Excessive Amounts of COVID Medical Waste Causing Negative Environmental Impact

Excessive Amounts of COVID Medical Waste Causing Negative Environmental Impact

COVID is not just a public health crisis, it is an environmental one as well. With over 430 million confirmed cases around the world, the result has been the generation of massive amounts of biohazardous waste.
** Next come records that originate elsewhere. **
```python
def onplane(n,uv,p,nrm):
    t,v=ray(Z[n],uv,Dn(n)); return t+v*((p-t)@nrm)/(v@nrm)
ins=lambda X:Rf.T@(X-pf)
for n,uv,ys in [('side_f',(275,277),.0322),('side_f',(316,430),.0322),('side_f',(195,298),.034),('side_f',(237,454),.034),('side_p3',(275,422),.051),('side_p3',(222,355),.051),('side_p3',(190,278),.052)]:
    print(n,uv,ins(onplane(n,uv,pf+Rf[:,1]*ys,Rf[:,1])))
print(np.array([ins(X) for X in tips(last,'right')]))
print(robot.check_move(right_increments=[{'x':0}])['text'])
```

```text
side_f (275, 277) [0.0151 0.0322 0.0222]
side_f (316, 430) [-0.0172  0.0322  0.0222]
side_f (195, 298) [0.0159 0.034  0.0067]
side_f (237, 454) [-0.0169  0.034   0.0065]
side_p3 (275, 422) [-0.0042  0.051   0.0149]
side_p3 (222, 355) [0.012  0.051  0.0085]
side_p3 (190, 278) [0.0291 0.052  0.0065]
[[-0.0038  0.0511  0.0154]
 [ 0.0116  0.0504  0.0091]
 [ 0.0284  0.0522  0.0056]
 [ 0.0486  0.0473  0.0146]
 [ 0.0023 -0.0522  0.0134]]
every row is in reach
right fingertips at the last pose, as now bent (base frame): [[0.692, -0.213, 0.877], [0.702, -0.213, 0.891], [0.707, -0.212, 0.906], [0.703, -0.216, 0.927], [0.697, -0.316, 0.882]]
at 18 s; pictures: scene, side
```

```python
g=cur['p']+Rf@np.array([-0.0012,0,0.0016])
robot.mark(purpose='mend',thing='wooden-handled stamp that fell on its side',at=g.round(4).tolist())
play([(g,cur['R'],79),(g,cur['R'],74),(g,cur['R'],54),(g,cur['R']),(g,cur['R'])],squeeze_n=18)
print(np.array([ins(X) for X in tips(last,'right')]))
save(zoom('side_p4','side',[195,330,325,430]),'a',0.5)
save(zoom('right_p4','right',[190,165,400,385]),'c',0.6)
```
Used sharps, blood vials, masks, test kits, gloves, syringes are just a few examples of medical waste which needs proper, safe treatment.

A recent study by the World Health Organization found this issue to be a global issue, but the problem is made worse then 3rd world countries burn their medical waste in fire pits without any concern for pollution.

sharps disposal waste

According to the World Health Organization, 87,000 metric tons of PPE were sent to countries such as the Democratic Republic of the Congo and Bangladesh with all of these items being disposed of rapidly. Also, the WHO’s only estimated for shipments delivered by the United Nations, and doesn’t account for all of the other countries whom they purchase PPE and other disposable medical products.

Even before COVID, disposing of medical waste was an issue. Many companies requiring pickups were not able to manage waste safely, and the rise of the pandemic has turned an already bad problem into something far worse. The pandemic which came swiftly and unexpectedly, highlighted the biohazardous waste management protocols which were long due for a revamping.

Most biohazardous waste, (regardless of COVID related or not) usually requires sterilization and recycling. This requires the biohazardous waste to be divided into various categories, and this is something that most countries are not currently able to manage. So, proper management becomes a major waste disposal issue.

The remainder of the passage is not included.